Eine weitere Verschlechterung im neuen Fahrplan, der am 15. Dezember in Kraft tritt: Der nächste Zug, der nach 8 Uhr in Innsbruck ankommt, hat nur Haltestellen in Lienz und Sillian, die anderen Haltestellen wurden aufgelöst. Nicht unerheblich sind auch die Streichungen der Verbindungen am Vormittag (Lienz ab 8:39 Uhr) und am Nachmittag (Ibk. ab 13:56 Uhr). Dies vor allem deshalb, da die Vormittagverbindung von vielen Osttirolern für einen Klinikbesuch oder einen Behördengang benützt wird.
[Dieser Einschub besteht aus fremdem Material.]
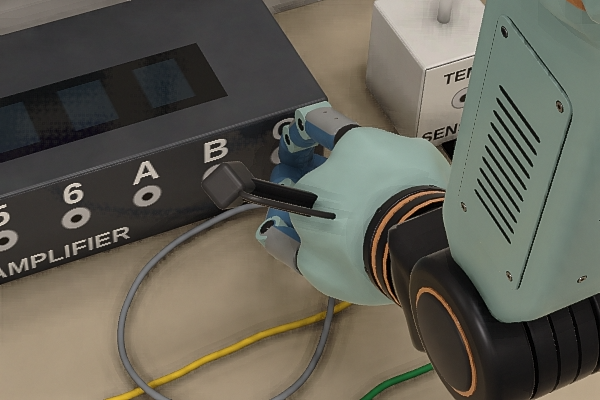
Die Retourverbindung, mit Ankunft um ca. 17 Uhr in Lienz, stellt dagegen eine zeitlich sehr gut passende Retourverbindung dar. Wohl oder übel müssen dann die Osttiroler eine wesentlich längere Fahrtzeit in Kauf nehmen, oder teilweise mehrmals umsteigen. Im letzteren Fall bewegen sich die Fahrtzeiten zwischen 4:50 und 5 Stunden! Immer weniger Menschen aus Osttirol sind bereit, diese Strapazen auf sich zu nehmen, verlassen diesen Landsteil oder steigen auf private Verkehrsmittel um.

Die Streichung des Frühzuges und die weiteren Verschlechterung des Angebotes ist ein nicht nachvollziehbarer Schildbürgerstreich zu einem Zeitpunkt, in dem in Innsbruck das Sekretariat der Alpenkonvention installiert wird und am 18. Dezember 2002 auch das Verkehrsprotokoll der Alpenkonvention in Kraft tritt. Unter anderem mit dem Ziel, "Belastungen und Risiken im Bereich des inneralpinen ... Verkehrs auf ein Maß zu senken, das für Menschen, Tiere und Pflanzen sowie deren Lebensräume erträglich ist, ..."
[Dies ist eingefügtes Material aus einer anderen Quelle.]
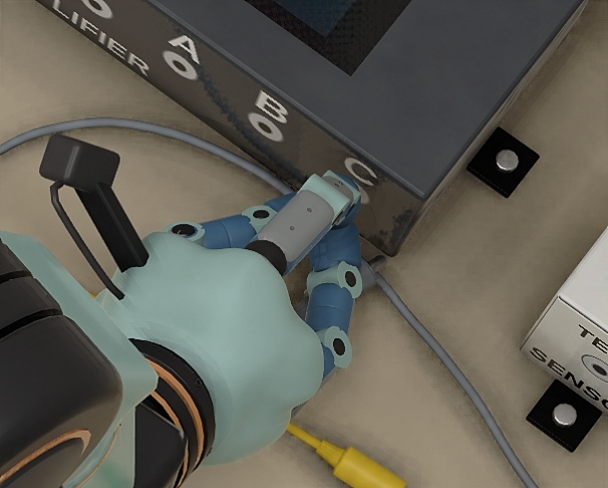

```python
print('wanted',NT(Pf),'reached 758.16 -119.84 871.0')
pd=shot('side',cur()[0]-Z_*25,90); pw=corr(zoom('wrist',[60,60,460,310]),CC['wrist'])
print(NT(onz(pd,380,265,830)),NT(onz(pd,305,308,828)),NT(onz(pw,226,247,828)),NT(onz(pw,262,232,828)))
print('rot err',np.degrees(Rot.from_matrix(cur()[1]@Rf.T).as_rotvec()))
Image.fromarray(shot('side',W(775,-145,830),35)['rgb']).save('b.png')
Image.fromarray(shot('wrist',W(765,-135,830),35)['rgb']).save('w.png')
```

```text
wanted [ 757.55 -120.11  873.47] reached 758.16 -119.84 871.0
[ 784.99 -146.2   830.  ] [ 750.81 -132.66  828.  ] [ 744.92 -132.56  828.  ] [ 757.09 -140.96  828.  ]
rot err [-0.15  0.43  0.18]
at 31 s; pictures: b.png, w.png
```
Aus Sicht der AK Tirol ist dies jedenfalls ein deutlicher Hinweis auf die Verpflichtungen von Land und ÖBB, nicht nur die großen Transitstrecken im Auge zu behalten, sondern in den Regionen die entsprechenden positiven Signale für den öffentlichen Verkehr zu setzten.

Die betroffenen Pendler und Schüler haben auch absolut kein Verständnis für formalrechtliche Ablenkungsmanöver des Innsbrucker Personenverkehrsreferenten Emmerich Müller, der meint, "die ÖBB bewegen sich im Rahmen des Vertrages". Würde man dem folgen, ist wohl klar, dass sich dann "immer mehr Pendler und Schüler auf der Straße bewegen müssen".
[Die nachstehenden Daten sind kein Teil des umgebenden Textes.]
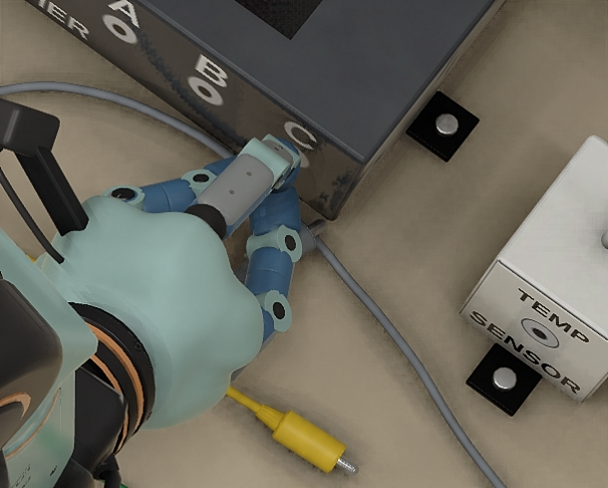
Interessant ist dabei vor allem, dass die Strategie seitens der ÖBB dem Vorgehen bei der Außerfernerbahn sehr ähnlich ist. Auch bei der Außerfernerbahn wurde damit argumentiert, dass die Bahnstrecke ein hohes Defizit hat und sich die ÖBB außerstande sieht, den Betrieb aufrecht zu erhalten. Interessant ist dabei aber auch, dass das Land stets auf die Erfüllung des Dienstleistevertrages (gültig bis 2007; 25 Millionen oder EUR 1.816.820,85) beruft, im Grunde genommen aber gegen die laufenden Fahrplanausdünnungen nicht protestiert. Auch in diesem Fall konnte die AK Tirol erfolgreich gegensteuern - in letzter Konsequenz wurde daher der Betrieb der DB-Regio übergeben, mit dem Erfolg, dass nun spürbare Frequenzsteigerungen zu verzeichnen sind.

Völlig unverständlich ist für die AK Tirol auch, dass es keine besseren Koordinationen mit dem Südtiroler Verkehrsverbund gibt. Die Arbeiterkammer hat erst vor kurzem eine Veranstaltung organisiert, die dazu dienen soll, die Möglichkeiten und Synergien beim Öffentlichen Verkehr (insbesondere beim grenzüberschreitenden Personennahverkehr) aufzuzeigen. Eigentlich müsste dies die Aufgabe des Landes sein.

Wer interessiert sich zum Beispiel für die Sorgen einer Osttiroler Mutter, deren Sohn in die HTL Innsbruck geht, am Wochenende nicht in Innsbruck bleiben kann, da das Heim geschlossen wird. Durch die Fahrplanverschlechterung ist er nun zu einem längerem Aufenthalt in Innsbruck gezwungen. Er kommt statt um 17 Uhr erst nach 19 Uhr in Lienz an. Fataler ist die Situation am Montag, denn künftig sind die Schüler gezwungen schon am Sonntag Abends anzureisen, da die neue Frühverbindung erst nach 8 Uhr in Innsbruck ankommt!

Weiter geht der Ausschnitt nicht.